To evaluate segmentation accuracy of automatic methods that participated in the challenge quantitatively, segmentation results are compared with the reference ground-truth in terms of Dice’s coefficient (DC), average symmetric surface distance (ASSD), and Hausdorff distance (HD).

It is well known that the DC is defined as twice of the quotient between intersection size of a pairwise variable and sum of their sizes where the variables are a segmentation result B and the ground truth A for image segmentation, which can therefore be written as

$$\begin{aligned} DC = \frac{2\mid A \cap B \mid }{\mid A \mid + \mid B \mid } \end{aligned}$$
(21)

where \(\cap \) is the intersection operator. It is obvious that values of DC are in the interval of [0, 1] with a higher value indicating a better match between A and B.

Considering two sets of surface points that constitute the segmentation result B and the ground truth A, the average surface distance (ASD) is given by

$$\begin{aligned} ASD(A,B) = \frac{\sum _{a \in A}\mathop {min}_{b\in B} d(a,b)}{\mid A \mid } \end{aligned}$$
(22)

where d(ab) is the Euclidean distance between the points of a and b. Since \(ASD(A,B)\ne ASD(B,A)\), the ASSD can be then defined by

$$\begin{aligned} ASD(A,B) = \frac{ASD(A,B)+ASD(B,A)}{2}. \end{aligned}$$
(23)

Note that that ASSD is given in mm, a lower value indicating a better match between the ground truth A and the segmentation result B.

Table 1. Participants of the ISLES challenge of MICCAI 2015.
Table 2. Accuracy comparison of segmentation results of the proposed framework with the other participants’ methods on images from sub-challenge SISS.

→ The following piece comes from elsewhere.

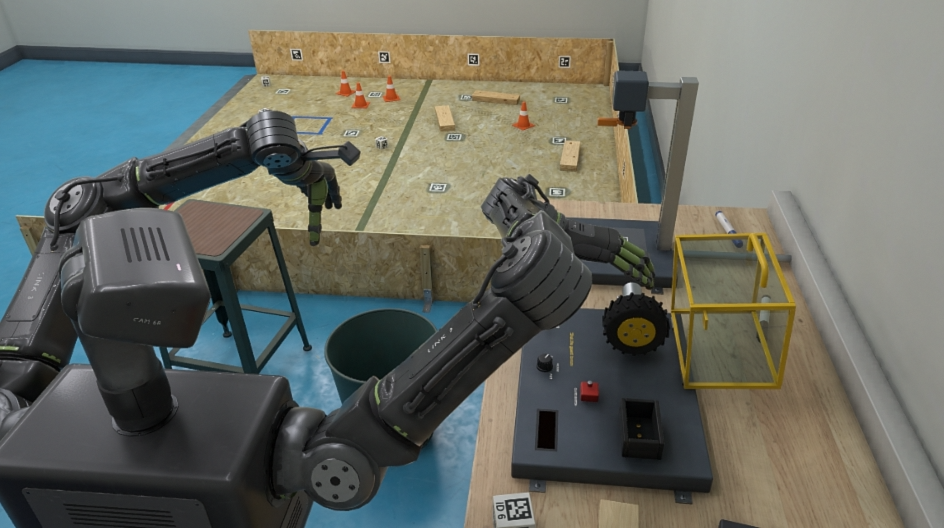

The HD denotes the maximum distance between the obtained volume surface points B and corresponding points in the ground truth A. It can be defined by

$$\begin{aligned} HD(A,B)=\mathop {max}\{\mathop {max}_{a \in A}(\mathop {min}_{b \in B}d((a,b))), \mathop {max}_{b \in B}(\mathop {min}_{a \in A}d((b,a)))\}. \end{aligned}$$
(24)

Thus, HD is given in mm and a smaller HD value indicates a better agreement of the segmentation result with the ground truth.

3.3 Quantitative Evaluation of the Proposed Framework

As shown in Table 1, 16 teams from all over the world participated in the challenge, where our team information are emphasized in bold font.

Quantitative comparison of the proposed framework with the other participants’ methods on images from sub-challenges SISS and SPES are given in Tables 2 and 3, respectively. It is obvious that the proposed framework is the best in terms of ASSD and HD and the second best in DC for sub-challenge SISS. According to the ranking rules of the challenge, which can be found on the website http://www.isles-challenge.org/, the proposed framework finally took the second and fourth places for SISS and SPES, respectively.

Table 3. Accuracy comparison of segmentation results of the proposed framework with the other participants’ methods on images from sub-challenge SPES.

4 Conclusion and Discussions

An ischemic lesion segmentation framework has been proposed, which consists of preliminary segmentation, label fusion, and boundary refinement. As most of level set methods are usually time consuming and sensitive to initialization, an improved fuzzy c-means method is first used to coarsely extract ischemic lesions from normal brain tissues. The preliminary segmentation results are only used as initialization of the level set method. Therefore, there is no need to introduce bias correction rules in the first step in consideration of saving time. Quantitative evaluation and comparison with methods that participated in the ISLES challenge have demonstrated advantages of the proposed framework in terms of accuracy.

Note that as the zero level contour of \(\phi _2\) is used to represent boundaries between brain tissues and the background, update of \(\phi _2\) is not important for seeking lesion boundaries. Therefore, \(\phi _2\) can be fixed in the evolution of \(\phi _1\) to improve computational efficiency. In addition, narrow band implementation can be used to further improve time performance of the proposed level set method.

In the future, we will further improve and validate the proposed method on more datasets, such as MICCAI 2008 lesion segmentation data.